The fact is, no matter how much effort has been proposed, real-time communication (RTC) is still a hot topic in both the industry and academic community. Due to many out-of-control impacts, in terms of unstable network connectivity, duplicate/conflict connection, duplicate message, etc., it is challenging to obtain a real real-time experience (no, it is not the one you feel as finishing the hello-world tutorials. In this post, I will provide you with an overview of practical issues that have been considered by big guys like Facebook, Slack, Discord, Telegram, etc.

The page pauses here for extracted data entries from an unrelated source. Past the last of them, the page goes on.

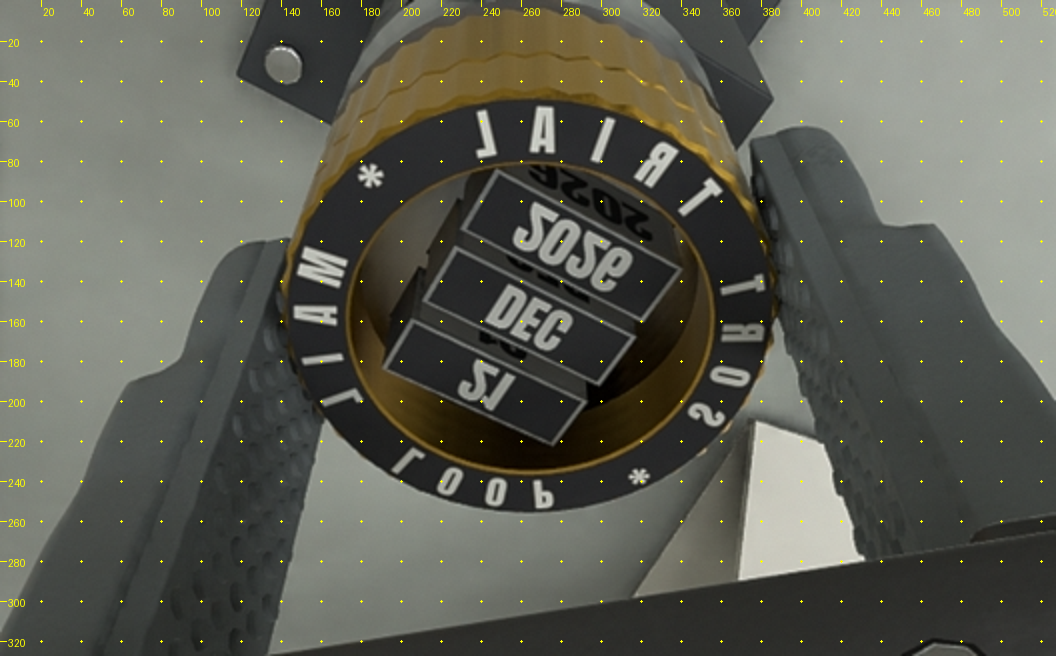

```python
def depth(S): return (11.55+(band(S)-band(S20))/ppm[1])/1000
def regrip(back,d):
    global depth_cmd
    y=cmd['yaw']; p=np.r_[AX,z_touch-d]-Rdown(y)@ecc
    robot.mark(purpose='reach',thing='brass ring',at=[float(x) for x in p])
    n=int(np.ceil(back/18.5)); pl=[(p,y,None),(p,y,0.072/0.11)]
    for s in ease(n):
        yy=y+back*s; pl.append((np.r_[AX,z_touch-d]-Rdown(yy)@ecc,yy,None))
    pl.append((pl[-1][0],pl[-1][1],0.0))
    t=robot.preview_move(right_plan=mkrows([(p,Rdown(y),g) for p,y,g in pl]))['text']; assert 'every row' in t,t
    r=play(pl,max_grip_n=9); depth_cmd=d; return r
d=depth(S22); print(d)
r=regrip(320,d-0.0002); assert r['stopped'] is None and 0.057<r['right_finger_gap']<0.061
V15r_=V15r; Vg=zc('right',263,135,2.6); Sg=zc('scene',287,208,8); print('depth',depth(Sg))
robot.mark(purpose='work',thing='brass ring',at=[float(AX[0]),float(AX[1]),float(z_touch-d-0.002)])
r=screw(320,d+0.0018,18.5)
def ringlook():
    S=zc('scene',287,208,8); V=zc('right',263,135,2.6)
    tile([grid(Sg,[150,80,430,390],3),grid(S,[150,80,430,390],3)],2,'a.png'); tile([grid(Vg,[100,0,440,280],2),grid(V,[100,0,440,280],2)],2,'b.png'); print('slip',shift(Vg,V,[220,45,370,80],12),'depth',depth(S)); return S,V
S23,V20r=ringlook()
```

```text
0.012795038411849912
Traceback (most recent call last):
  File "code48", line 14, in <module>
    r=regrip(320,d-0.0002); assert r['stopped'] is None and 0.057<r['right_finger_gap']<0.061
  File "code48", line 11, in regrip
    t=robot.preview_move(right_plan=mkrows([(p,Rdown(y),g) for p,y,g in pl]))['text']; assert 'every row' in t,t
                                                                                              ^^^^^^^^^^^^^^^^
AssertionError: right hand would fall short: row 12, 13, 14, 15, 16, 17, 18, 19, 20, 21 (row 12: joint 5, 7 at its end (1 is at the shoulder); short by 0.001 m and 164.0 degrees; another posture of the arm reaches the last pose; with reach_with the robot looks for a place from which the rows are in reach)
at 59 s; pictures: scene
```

Note that as it is only about real-time communication, I would suggest you take a look around at basic concepts like 2-way communication, WebSocket, server-sent events, short/long polling, MQTT. Also, it is not about DB system design or selection or coding, just RTC.

From big guys

What would you do if your boss asks you to build a chat system like Facebook Messenger, or Whatsapp? Here is the list you might go through:

  • Find tutorial?
  • System design ebook
  • Design a chat app for millions of users on educative.io
  • Hopefully, the Facebook engineering blog leaked something about their work
  • Google “how to make a chat app” with more than 3 billion results.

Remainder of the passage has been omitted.